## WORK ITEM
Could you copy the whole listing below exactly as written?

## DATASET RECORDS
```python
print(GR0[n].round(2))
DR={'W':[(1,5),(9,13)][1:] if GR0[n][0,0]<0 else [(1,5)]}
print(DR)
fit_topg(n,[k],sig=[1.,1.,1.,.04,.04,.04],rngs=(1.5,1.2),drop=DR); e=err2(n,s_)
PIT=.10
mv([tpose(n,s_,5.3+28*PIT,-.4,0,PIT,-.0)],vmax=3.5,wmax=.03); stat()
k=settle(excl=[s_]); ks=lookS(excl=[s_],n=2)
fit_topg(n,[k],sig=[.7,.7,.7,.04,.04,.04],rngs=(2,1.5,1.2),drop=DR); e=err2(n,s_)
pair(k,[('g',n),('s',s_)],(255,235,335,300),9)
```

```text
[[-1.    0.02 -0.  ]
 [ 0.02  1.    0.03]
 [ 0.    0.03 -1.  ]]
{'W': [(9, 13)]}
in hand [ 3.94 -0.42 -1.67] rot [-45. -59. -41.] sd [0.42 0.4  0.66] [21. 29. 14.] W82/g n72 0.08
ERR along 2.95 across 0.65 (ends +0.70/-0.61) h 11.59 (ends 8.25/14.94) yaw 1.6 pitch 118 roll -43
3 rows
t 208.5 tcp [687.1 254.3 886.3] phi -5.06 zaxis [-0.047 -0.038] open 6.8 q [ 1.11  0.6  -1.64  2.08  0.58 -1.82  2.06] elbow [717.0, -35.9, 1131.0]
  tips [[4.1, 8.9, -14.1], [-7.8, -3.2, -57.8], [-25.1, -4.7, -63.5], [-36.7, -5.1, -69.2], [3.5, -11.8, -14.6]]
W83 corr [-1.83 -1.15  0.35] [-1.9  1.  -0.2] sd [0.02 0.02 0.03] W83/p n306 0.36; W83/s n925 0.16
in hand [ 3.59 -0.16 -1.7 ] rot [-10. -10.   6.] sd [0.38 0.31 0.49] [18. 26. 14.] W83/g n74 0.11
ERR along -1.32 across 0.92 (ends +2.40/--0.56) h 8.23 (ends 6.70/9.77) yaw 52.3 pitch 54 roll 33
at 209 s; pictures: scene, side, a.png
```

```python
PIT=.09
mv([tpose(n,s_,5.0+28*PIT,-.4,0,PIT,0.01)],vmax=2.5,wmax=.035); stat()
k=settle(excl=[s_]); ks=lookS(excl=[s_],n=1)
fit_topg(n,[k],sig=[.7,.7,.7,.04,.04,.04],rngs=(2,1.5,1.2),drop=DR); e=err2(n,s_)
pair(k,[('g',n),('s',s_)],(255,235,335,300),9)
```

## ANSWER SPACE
```python
print(GR0[n].round(2))
DR={'W':[(1,5),(9,13)][1:] if GR0[n][0,0]<0 else [(1,5)]}
print(DR)
fit_topg(n,[k],sig=[1.,1.,1.,.04,.04,.04],rngs=(1.5,1.2),drop=DR); e=err2(n,s_)
PIT=.10
mv([tpose(n,s_,5.3+28*PIT,-.4,0,PIT,-.0)],vmax=3.5,wmax=.03); stat()
k=settle(excl=[s_]); ks=lookS(excl=[s_],n=2)
fit_topg(n,[k],sig=[.7,.7,.7,.04,.04,.04],rngs=(2,1.5,1.2),drop=DR); e=err2(n,s_)
pair(k,[('g',n),('s',s_)],(255,235,335,300),9)
```

```text
[[-1.    0.02 -0.  ]
 [ 0.02  1.    0.03]
 [ 0.    0.03 -1.  ]]
{'W': [(9, 13)]}
in hand [ 3.94 -0.42 -1.67] rot [-45. -59. -41.] sd [0.42 0.4  0.66] [21. 29. 14.] W82/g n72 0.08
ERR along 2.95 across 0.65 (ends +0.70/-0.61) h 11.59 (ends 8.25/14.94) yaw 1.6 pitch 118 roll -43
3 rows
t 208.5 tcp [687.1 254.3 886.3] phi -5.06 zaxis [-0.047 -0.038] open 6.8 q [ 1.11  0.6  -1.64  2.08  0.58 -1.82  2.06] elbow [717.0, -35.9, 1131.0]
  tips [[4.1, 8.9, -14.1], [-7.8, -3.2, -57.8], [-25.1, -4.7, -63.5], [-36.7, -5.1, -69.2], [3.5, -11.8, -14.6]]
W83 corr [-1.83 -1.15  0.35] [-1.9  1.  -0.2] sd [0.02 0.02 0.03] W83/p n306 0.36; W83/s n925 0.16
in hand [ 3.59 -0.16 -1.7 ] rot [-10. -10.   6.] sd [0.38 0.31 0.49] [18. 26. 14.] W83/g n74 0.11
ERR along -1.32 across 0.92 (ends +2.40/--0.56) h 8.23 (ends 6.70/9.77) yaw 52.3 pitch 54 roll 33
at 209 s; pictures: scene, side, a.png
```

```python
PIT=.09
mv([tpose(n,s_,5.0+28*PIT,-.4,0,PIT,0.01)],vmax=2.5,wmax=.035); stat()
k=settle(excl=[s_]); ks=lookS(excl=[s_],n=1)
fit_topg(n,[k],sig=[.7,.7,.7,.04,.04,.04],rngs=(2,1.5,1.2),drop=DR); e=err2(n,s_)
pair(k,[('g',n),('s',s_)],(255,235,335,300),9)
```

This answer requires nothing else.